The Division of Transplantation at UIC was founded by Dr. Olga Jonasson. A Peoria native, Jonasson received her medical degree at the University of Illinois in 1958. When Jonasson decided to apply for a surgical residency, there were very few women practicing in this area. She completed a residency in 1964, followed by three fellowships, one of which was at Massachusetts General Hospital in transplantation immunobiology. She joined the faculty of the University of Illinois in 1967, where she developed the Division of Transplantation. She performed the first-ever kidney transplant in the state of Illinois in 1968, and in 1976 was named the first woman to serve on the American College of Surgery Board of Regents. Throughout her career, she served as a mentor and role model for young female surgeons. In 1993, she became the Medical Director of the Education and Surgical Services Department of the American College of Surgeons, the first female surgeon to do so. In 2002, she was awarded the Elizabeth Blackwell Medal.
The through-line from Dr. Blackwell, the first woman to receive a medical degree in the United States, to Dr. Jonasson, a pioneering surgeon at UIC honored with an award bearing Blackwell's name, continues today. We have more women leaders throughout our organization, including women physicians in our hospital leadership structure.

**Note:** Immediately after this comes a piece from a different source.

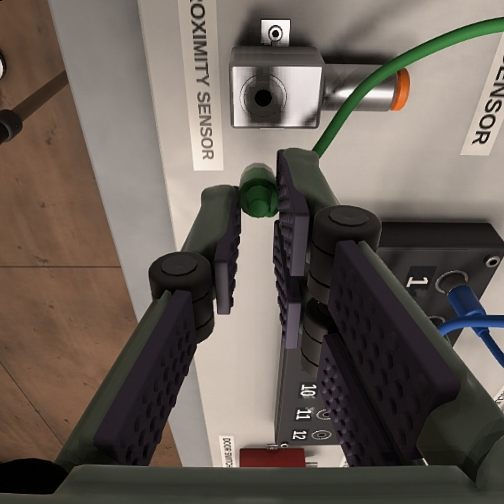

But though outright discrimination and sexism the early women faced in their paths to become physicians is less prevalent today, women today still face many barriers to becoming physicians and advancing to the same levels of stature, responsibility, and prestige as their male counterparts in both healthcare and academic institutions.
Research has shown male physicians earn nearly 25% more over the course of a career than female physicians. Women make up only around 40% of full-time medical school faculty positions, but the percentage from an underrepresented race in medicine (URiM) is below 15%, and most URiM women faculty are at the assistant professor rank. Less than 20% of department chairs are women. Women also are disproportionately burdened with other societal pressures — childcare, family planning — that make pursuing higher education and work opportunities difficult, if not impossible.
While we celebrate the achievements of the pioneering women physicians throughout history — including those who have served here at UI Health — there is more work to do. We must continuously challenge ourselves to empower women to pursue the medical field, support their efforts to become physicians, and advocate for their growth in academic and medical fields. This is part of our mission at UI Health — develop the next generations of healthcare leaders.
Let us remember this not just this month but every day.